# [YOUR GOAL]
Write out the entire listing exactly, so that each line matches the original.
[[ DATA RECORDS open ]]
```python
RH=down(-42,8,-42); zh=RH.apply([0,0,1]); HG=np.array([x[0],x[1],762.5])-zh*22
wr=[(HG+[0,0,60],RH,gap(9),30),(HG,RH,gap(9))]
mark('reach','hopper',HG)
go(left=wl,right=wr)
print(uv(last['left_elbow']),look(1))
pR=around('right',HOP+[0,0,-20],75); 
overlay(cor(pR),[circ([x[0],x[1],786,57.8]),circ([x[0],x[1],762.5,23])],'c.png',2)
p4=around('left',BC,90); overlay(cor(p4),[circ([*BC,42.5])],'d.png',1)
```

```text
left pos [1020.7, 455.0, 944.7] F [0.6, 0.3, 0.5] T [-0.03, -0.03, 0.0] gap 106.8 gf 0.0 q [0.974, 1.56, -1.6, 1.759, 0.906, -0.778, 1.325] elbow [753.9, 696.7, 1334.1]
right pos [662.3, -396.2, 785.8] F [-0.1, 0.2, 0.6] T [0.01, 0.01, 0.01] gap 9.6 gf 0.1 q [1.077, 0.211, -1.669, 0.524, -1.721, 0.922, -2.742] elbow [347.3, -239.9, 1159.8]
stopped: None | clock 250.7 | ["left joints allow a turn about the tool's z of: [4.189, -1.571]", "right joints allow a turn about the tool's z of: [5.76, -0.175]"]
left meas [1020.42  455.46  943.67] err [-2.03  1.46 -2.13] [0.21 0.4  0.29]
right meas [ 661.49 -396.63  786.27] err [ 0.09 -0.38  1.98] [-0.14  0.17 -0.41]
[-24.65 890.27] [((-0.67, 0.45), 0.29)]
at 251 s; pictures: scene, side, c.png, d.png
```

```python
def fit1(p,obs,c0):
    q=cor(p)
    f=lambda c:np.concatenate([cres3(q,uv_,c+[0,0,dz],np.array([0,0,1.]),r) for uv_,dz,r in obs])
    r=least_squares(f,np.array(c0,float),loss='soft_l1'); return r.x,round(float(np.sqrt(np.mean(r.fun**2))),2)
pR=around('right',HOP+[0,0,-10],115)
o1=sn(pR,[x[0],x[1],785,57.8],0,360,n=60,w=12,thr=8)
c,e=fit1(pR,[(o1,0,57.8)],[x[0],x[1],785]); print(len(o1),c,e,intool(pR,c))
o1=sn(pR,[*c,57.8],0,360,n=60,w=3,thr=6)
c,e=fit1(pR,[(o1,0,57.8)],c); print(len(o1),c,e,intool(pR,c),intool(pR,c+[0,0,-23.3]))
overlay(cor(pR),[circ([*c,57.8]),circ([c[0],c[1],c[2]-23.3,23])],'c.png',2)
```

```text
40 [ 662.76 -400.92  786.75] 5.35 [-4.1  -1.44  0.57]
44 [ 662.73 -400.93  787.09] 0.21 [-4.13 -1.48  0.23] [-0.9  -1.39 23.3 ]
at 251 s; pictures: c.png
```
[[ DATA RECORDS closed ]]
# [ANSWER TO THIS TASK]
```python
RH=down(-42,8,-42); zh=RH.apply([0,0,1]); HG=np.array([x[0],x[1],762.5])-zh*22
wr=[(HG+[0,0,60],RH,gap(9),30),(HG,RH,gap(9))]
mark('reach','hopper',HG)
go(left=wl,right=wr)
print(uv(last['left_elbow']),look(1))
pR=around('right',HOP+[0,0,-20],75); 
overlay(cor(pR),[circ([x[0],x[1],786,57.8]),circ([x[0],x[1],762.5,23])],'c.png',2)
p4=around('left',BC,90); overlay(cor(p4),[circ([*BC,42.5])],'d.png',1)
```

```text
left pos [1020.7, 455.0, 944.7] F [0.6, 0.3, 0.5] T [-0.03, -0.03, 0.0] gap 106.8 gf 0.0 q [0.974, 1.56, -1.6, 1.759, 0.906, -0.778, 1.325] elbow [753.9, 696.7, 1334.1]
right pos [662.3, -396.2, 785.8] F [-0.1, 0.2, 0.6] T [0.01, 0.01, 0.01] gap 9.6 gf 0.1 q [1.077, 0.211, -1.669, 0.524, -1.721, 0.922, -2.742] elbow [347.3, -239.9, 1159.8]
stopped: None | clock 250.7 | ["left joints allow a turn about the tool's z of: [4.189, -1.571]", "right joints allow a turn about the tool's z of: [5.76, -0.175]"]
left meas [1020.42  455.46  943.67] err [-2.03  1.46 -2.13] [0.21 0.4  0.29]
right meas [ 661.49 -396.63  786.27] err [ 0.09 -0.38  1.98] [-0.14  0.17 -0.41]
[-24.65 890.27] [((-0.67, 0.45), 0.29)]
at 251 s; pictures: scene, side, c.png, d.png
```

```python
def fit1(p,obs,c0):
    q=cor(p)
    f=lambda c:np.concatenate([cres3(q,uv_,c+[0,0,dz],np.array([0,0,1.]),r) for uv_,dz,r in obs])
    r=least_squares(f,np.array(c0,float),loss='soft_l1'); return r.x,round(float(np.sqrt(np.mean(r.fun**2))),2)
pR=around('right',HOP+[0,0,-10],115)
o1=sn(pR,[x[0],x[1],785,57.8],0,360,n=60,w=12,thr=8)
c,e=fit1(pR,[(o1,0,57.8)],[x[0],x[1],785]); print(len(o1),c,e,intool(pR,c))
o1=sn(pR,[*c,57.8],0,360,n=60,w=3,thr=6)
c,e=fit1(pR,[(o1,0,57.8)],c); print(len(o1),c,e,intool(pR,c),intool(pR,c+[0,0,-23.3]))
overlay(cor(pR),[circ([*c,57.8]),circ([c[0],c[1],c[2]-23.3,23])],'c.png',2)
```

```text
40 [ 662.76 -400.92  786.75] 5.35 [-4.1  -1.44  0.57]
44 [ 662.73 -400.93  787.09] 0.21 [-4.13 -1.48  0.23] [-0.9  -1.39 23.3 ]
at 251 s; pictures: c.png
```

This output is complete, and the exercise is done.